Destroying Syria’s chemical weapons

Asmall team of chemical weapons specialists entered Syria last week and began the critical task of dismantling that country’s chemical weapons program and stockpiles. Fulfilling that assignment will not be easy.

There are no doubt compelling rationalizations — in the minds of the Syrian leadership — to have such an arsenal. And a civil war continues to be fought, creating an environment that makes implementation of the team’s task, no matter what Syrian intent, extremely difficult.

The successful completion of this mission is vital, however, as the ghastly films of the chemical weapons attacks earlier this year make appallingly clear.

There have been several allegations that chemical weapons have been used in the Syrian civil war, the most recent incident occurring Aug. 21 in the Damascus suburb of Ghouta. Some 1,400 people died. The grisly evidence of that attack — almost universally attributed to the government of Syrian President Bashir Assad, a charge it denies, — raised the specter of Western military strikes against Syria, a threat that prompted diplomats and the Damascus government to negotiate the destruction of its chemical weapons arms and infrastructure.

Ultimately the United Nations Security Council agreed to a program that would result in “the expeditious destruction of the Syrian Arab Republic’s chemical-weapons program and stringent verification thereof.”

As a first step in that process, nearly two dozen representatives from the Organization for the Prohibition of Chemical Weapons (OPCW) entered Syria on Oct. 1, driving from Beirut, Lebanon, because the road from the Damascus airport to the city center was considered too dangerous.

By Nov. 1, the inspection team, “using every means possible,” is to have overseen the destruction of the Syrian government’s ability to manufacture chemical weapons.

By the middle of 2014, the OPCW is supposed to have found, destroyed, dismantled or delivered into safekeeping Syria’s entire stock chemical-weapons agents and precursors, an arsenal that could be as large as 1,000 tons.

The task is, in the words of one inspector, “Herculean.” Nevertheless, OPCW Director General Ahmet Uzumcu considers the assignment “doable.”

The Syrian civil war is the most daunting obstacle. Destruction of chemical weapons will always be difficult. But that job has never been done in the midst of a violent conflict.

The inspectors will depend on the Syrian Army for protection as they go about their jobs. This poses problems of its own: Opposition forces may not discriminate between Syrian government units — units protecting chemical weapons inspectors and units without them — and the OPCW personnel may attract the attention of the rebels, as they will be signaling the presence of chemical munitions.

Opposition forces affiliated with al-Qaida would like nothing more than to acquire such weapons.

The second key challenge is ensuring that the Syrian government identifies all its weapons stocks. Reportedly Damascus has acknowledged 19 chemical weapons sites, a little more than one-third of the sites that Western intelligence agencies believe exist. Again, being dependent on the Syrian military for protection means that the inspectors will have little ability to challenge their hosts and guards if they feel they are not being given the entire picture.
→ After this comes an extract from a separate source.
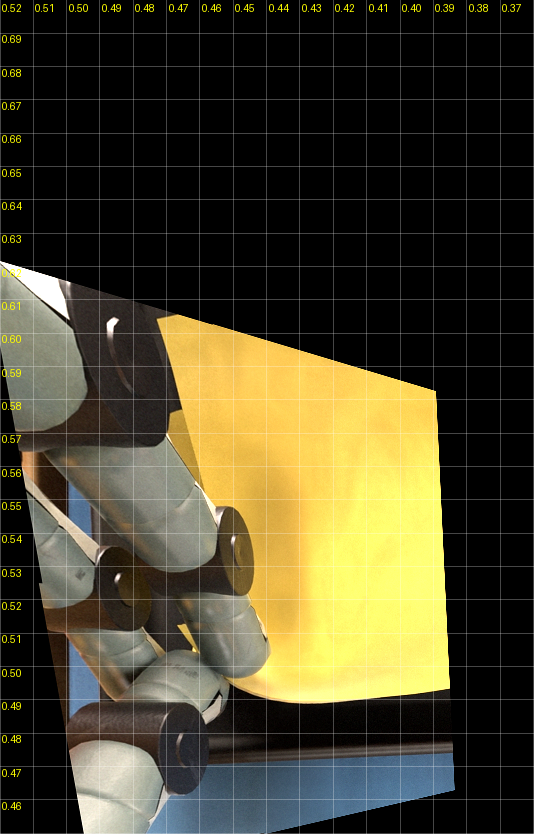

Syria did not acquire chemical weapons to use against its own citizens. Those arms were intended to threaten Israel. Mr. Assad may believe that he can hide some stores as a hedge against its nuclear-armed neighbor.

The final problem is that the chemical weapons deal keeps Mr. Assad in power. It legitimizes him as a negotiating partner with the West, undercutting its previous insistence that he must go. The deal has infuriated the rebels, convincing them they must fight to the bloody end. Sadly Mr. Assad has shown no compunction against using every possible means to defeat his enemies.

The deal negotiated at the United Nations will do nothing to halt the horrific destruction he has visited upon the opposition by conventional means. The humanitarian disaster, with millions of Syrians uprooted and forced to flee, will continue.

Nevertheless, bringing Syria into the Chemical Weapons Convention — under the U.N. deal it becomes a member on Oct. 14 — is a valuable step forward. In addition to the elimination of its weapons, their components and the program infrastructure, Syria will have to account for how it acquired its arms, agents and any other assistance. This will be helpful in identifying and closing loopholes in the international regulatory regime.

Seven other countries remain outside the Chemical Weapons Convention. Four — Angola, South Africa, South Sudan and Myanmar — have not made it a priority. That thinking is understandable given the onerous reporting requirements.

Japan can help them overcome those difficulties, providing both money and training to help ensure that they do not become inadvertent participants in the chemical weapons trade.

Other holdouts may be harder to convince. North Korea has resisted inclusion in most arms control treaties and violated the ones it has signed. Egypt and Israel could use the Syrian case as an excuse to move forward on their own.

The final example is Taiwan, and while its relationship to any international arms control regime is problematic, creative solutions can be found. The deal with Syria is one such example of creative diplomacy.